Fraud is estimated to cost the insurance industry over £1.5 billion a year. The fraud itself can range from the exaggeration of a genuine claim, the falsifying of all or part of a claim or the deliberate falsification or omission of information in order to obtain less expensive cover. The insurance industry invests heavily in identifying and preventing fraud, given the cost to insurers and the honest policyholders who find their premiums increased due to this activity. One of the growing areas for counter-fraud investment is artificial intelligence (AI), but can AI really prevent insurance fraud?
Applying for insurance
When a customer submits their application for insurance, there is an expectation that the potential policyholder provides honest and truthful information. However, some applicants choose to falsify information to manipulate the quote they receive.
To prevent this, insurers could use AI to analyse an applicant’s social media profiles and activity for confirmation that the information provided is not fraudulent. For example, in life insurance policies, social media pictures and posts may confirm whether an applicant is a smoker, is highly active, drinks a lot or is prone to taking risks. Similarly, social media may be able to indicate whether “fronting” (high-risk driver added as a named driver to a policy when they are in fact the main driver) is present in car insurance applications. This could be achieved by analysing posts to see if the named driver indicates that the car is solely used by them, or by assessing whether the various drivers on the policy live in a situation that would permit the declared sharing of the car.
However, convincing social media sites to allow insurers access to their data may prove difficult. Last year, Admiral Insurance attempted to launch an AI which would analyse a first time driver’s Facebook page to determine their level of risk; should the AI have deemed the driver as “low risk”, they would have benefitted from a discount on the insurance. The project was suspended when Facebook indicated that this technology would breach its privacy rules.
Even if AI could access all the data contained within someone’s social media, it does not prevent people from falsifying information; it merely places another hurdle in the fraudster’s way. When the Admiral scheme was discussed, privacy groups were concerned that people would be encouraged to censor their online presence. It was thought that some may even present false pictures on social media. In theory, fraudsters could simply adjust what they upload and post on social media to convince the AI that the information they have provided in their insurance application is accurate.

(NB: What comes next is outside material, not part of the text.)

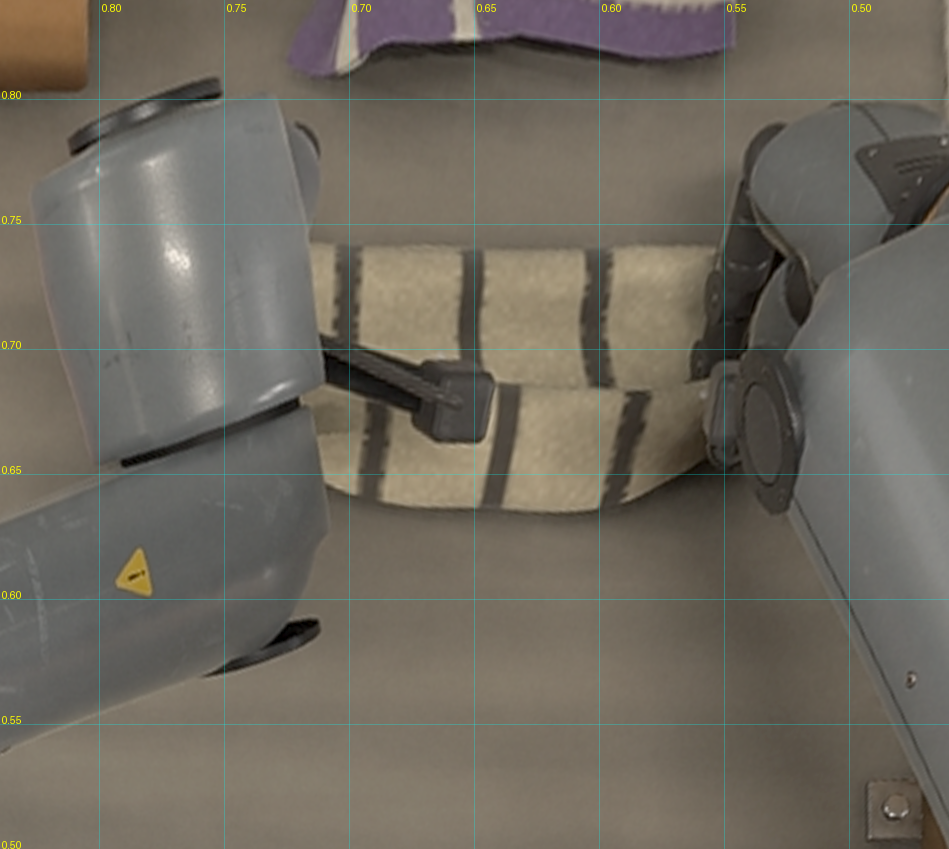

The idea of “beating” AI in this way can apply further than in social media. For example, life insurance policyholders who monitor their activity levels via their Fitbit could allow another more active person to wear it, so as to increase the discount the insurance holder receives on their policy. Drivers, benefiting from reductions via black box technology in their cars, could allow other, more experienced, drivers to drive their vehicles.
Insurers can also use AI to detect patterns of insurance fraud within claims. AI is able to spot these patterns using self-educating software that processes “big data” (extremely large amounts of data from varying sources that can be “mined” to provide information on patterns and trends) to flag claims considered to warrant further investigation.

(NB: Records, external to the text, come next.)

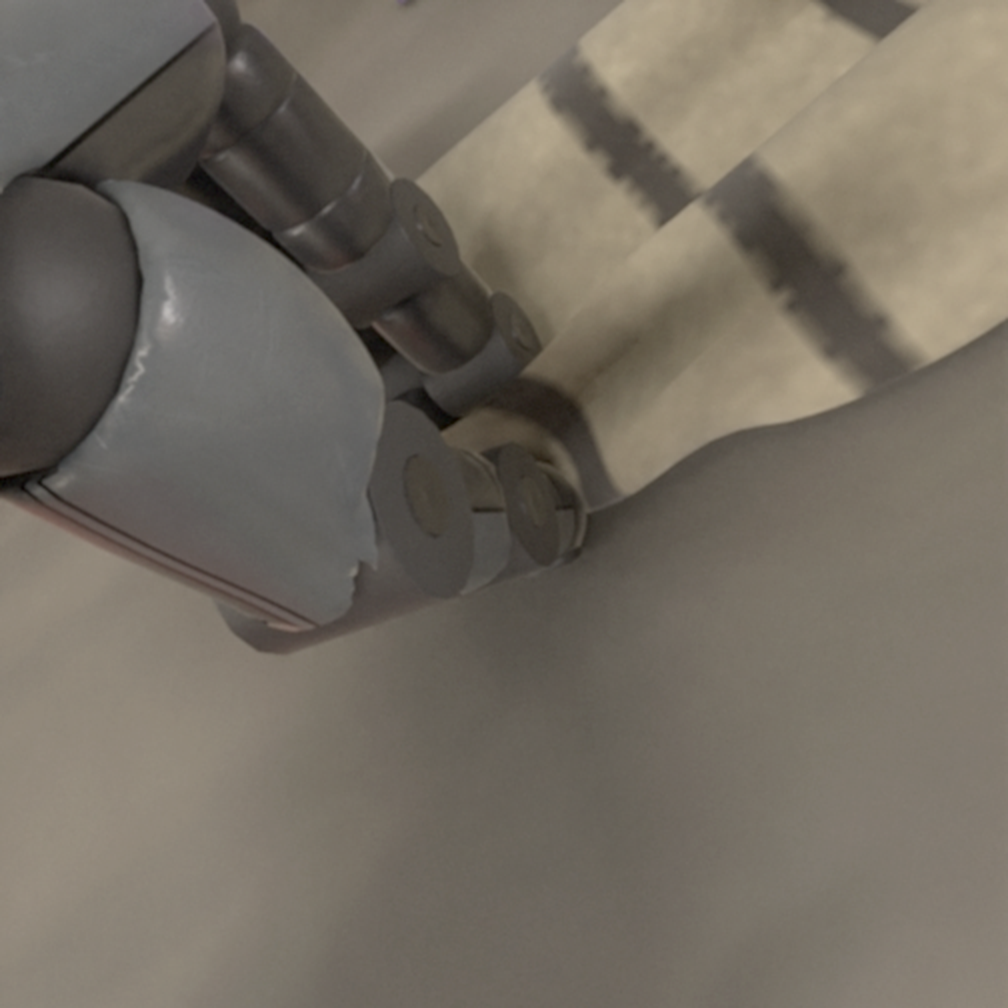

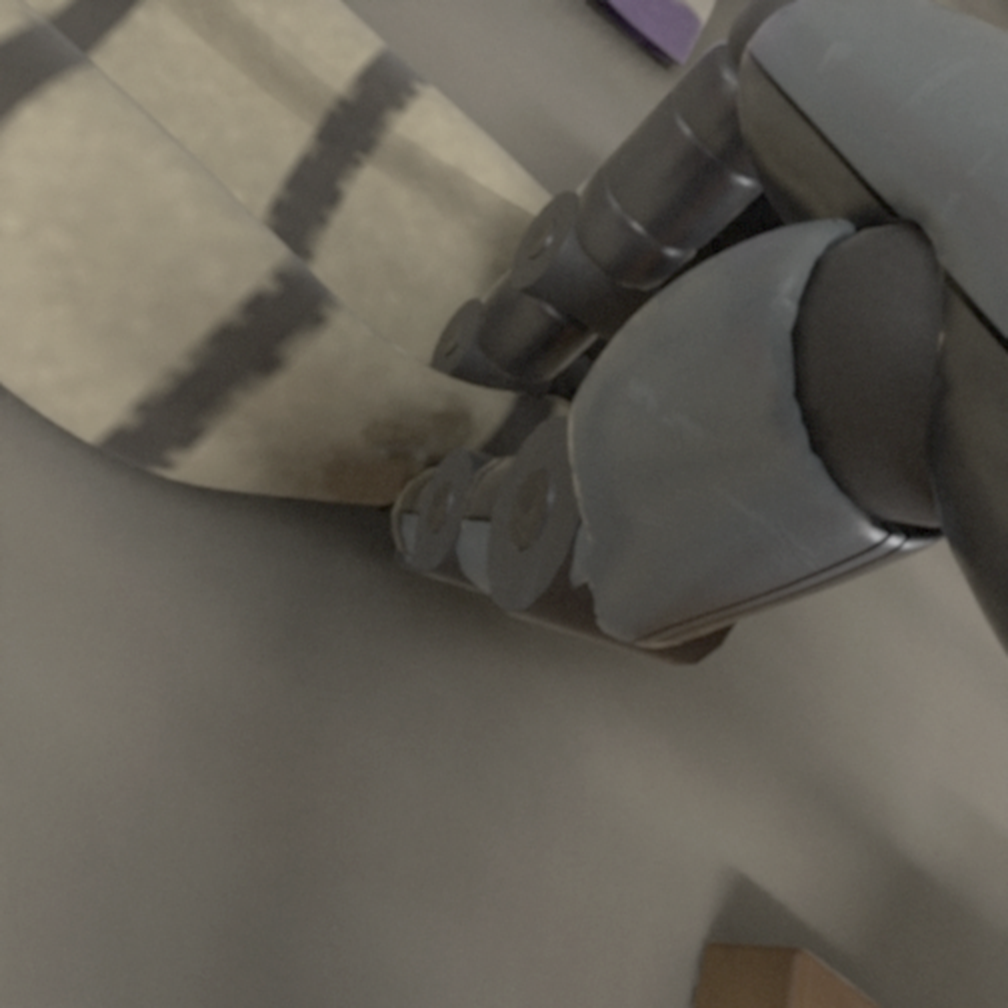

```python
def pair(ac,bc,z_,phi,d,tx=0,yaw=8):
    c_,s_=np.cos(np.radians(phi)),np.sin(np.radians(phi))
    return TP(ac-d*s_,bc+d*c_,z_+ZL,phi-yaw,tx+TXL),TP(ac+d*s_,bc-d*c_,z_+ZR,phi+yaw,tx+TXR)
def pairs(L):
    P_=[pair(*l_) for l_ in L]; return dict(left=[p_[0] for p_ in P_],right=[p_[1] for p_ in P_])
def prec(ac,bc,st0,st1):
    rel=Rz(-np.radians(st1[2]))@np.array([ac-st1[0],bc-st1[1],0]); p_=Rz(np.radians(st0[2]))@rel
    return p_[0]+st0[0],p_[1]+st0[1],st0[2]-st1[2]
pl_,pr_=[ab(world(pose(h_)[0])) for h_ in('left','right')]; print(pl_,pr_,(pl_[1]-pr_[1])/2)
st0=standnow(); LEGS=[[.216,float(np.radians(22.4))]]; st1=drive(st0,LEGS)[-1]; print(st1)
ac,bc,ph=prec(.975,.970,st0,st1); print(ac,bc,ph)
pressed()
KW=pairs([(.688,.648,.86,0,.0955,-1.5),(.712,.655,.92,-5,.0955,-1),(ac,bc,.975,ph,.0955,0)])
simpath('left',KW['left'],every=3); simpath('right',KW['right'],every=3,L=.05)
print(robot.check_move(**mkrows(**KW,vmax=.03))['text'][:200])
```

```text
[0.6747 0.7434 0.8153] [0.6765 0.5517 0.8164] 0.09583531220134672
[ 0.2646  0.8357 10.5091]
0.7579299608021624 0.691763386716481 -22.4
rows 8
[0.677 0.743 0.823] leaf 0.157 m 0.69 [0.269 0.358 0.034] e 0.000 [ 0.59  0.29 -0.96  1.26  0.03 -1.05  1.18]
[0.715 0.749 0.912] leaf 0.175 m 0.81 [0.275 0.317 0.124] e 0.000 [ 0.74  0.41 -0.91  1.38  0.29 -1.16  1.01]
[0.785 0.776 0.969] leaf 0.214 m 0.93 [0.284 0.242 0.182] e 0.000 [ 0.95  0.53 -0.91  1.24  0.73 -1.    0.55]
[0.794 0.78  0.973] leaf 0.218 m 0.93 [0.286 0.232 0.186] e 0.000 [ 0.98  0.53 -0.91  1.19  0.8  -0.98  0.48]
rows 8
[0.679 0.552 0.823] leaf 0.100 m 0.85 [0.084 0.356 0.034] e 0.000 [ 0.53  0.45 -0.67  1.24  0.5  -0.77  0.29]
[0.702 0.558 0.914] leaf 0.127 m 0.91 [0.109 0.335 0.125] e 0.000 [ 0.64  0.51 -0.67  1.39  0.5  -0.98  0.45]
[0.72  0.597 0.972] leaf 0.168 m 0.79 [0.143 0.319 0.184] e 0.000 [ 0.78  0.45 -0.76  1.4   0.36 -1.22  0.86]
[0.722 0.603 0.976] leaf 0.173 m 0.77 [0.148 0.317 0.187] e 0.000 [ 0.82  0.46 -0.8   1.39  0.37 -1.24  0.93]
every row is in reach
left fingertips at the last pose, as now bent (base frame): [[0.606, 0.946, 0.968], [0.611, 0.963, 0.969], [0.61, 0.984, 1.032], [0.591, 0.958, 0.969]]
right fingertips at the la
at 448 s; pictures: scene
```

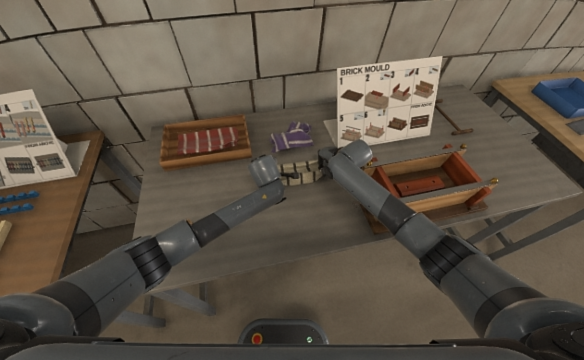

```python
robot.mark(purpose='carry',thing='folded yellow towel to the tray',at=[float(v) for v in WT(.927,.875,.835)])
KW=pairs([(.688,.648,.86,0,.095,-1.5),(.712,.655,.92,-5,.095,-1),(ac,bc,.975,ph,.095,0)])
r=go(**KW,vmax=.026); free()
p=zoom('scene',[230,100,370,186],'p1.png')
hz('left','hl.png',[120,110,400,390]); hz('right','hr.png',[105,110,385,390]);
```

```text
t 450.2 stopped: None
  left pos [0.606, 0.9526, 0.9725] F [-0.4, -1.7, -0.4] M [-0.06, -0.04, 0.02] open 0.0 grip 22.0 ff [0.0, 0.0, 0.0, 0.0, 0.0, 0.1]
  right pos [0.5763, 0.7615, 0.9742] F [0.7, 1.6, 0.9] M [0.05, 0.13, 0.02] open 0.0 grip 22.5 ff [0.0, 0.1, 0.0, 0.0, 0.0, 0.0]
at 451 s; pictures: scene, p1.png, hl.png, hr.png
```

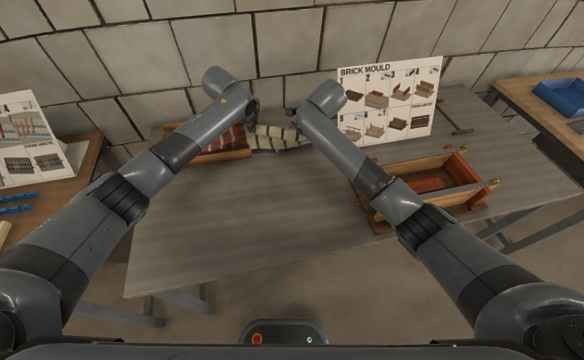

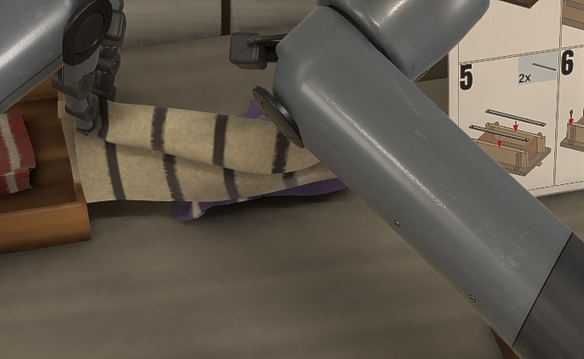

For example, it can help to identify potential large-scale organised insurance fraud (such as “crash for cash”) and duplicate claims by sensing patterns between various claims. AI’s high sophistication level means that it will not do this just by considering the policyholder’s or third parties’ names and addresses (as these can change), but by assessing, for instance, whether similar incident circumstances are occurring in the same town, involving a particular type of car and comparable alleged injuries. The more claims AI reviews, the better it becomes at spotting those that are fraudulent.
AI can also assist insurers with individual claims by querying the alleged events of an incident. For example, if a driver involved in a motor accident indicates in their claim that it was raining at the time of the incident, AI can check weather reports to confirm if this was the case. If a policyholder’s alleged circumstances are disproven by the AI’s searches, this indicates that the claim could be fraudulent; the system can then flag that it requires further investigation.
As the AI involved in reviewing fraud in claims relies heavily on “big data” from a variety of sources, it is harder for fraudsters to manipulate this information to fit their requirements. AI’s assistance in preventing insurance fraud will only continue to grow, as more and more data is collected and the software increases its ability to spot fraudulent activity through self-education.
Those who wish to defraud insurance companies currently do so by finding ways to “beat” the system. For some uses of AI, fraudsters can simply modify their techniques to “beat” the AI system. In these circumstances, whilst AI creates an extra barrier to prevent and deter fraud, it does not eradicate the ability to commit insurance fraud. However, with other uses of AI, the software is able to create larger blockades through its use of “big data”. It can therefore provide more preventative assistance. As AI continues to develop, this assistance will become of greater use to the insurance industry in their fight against fraud.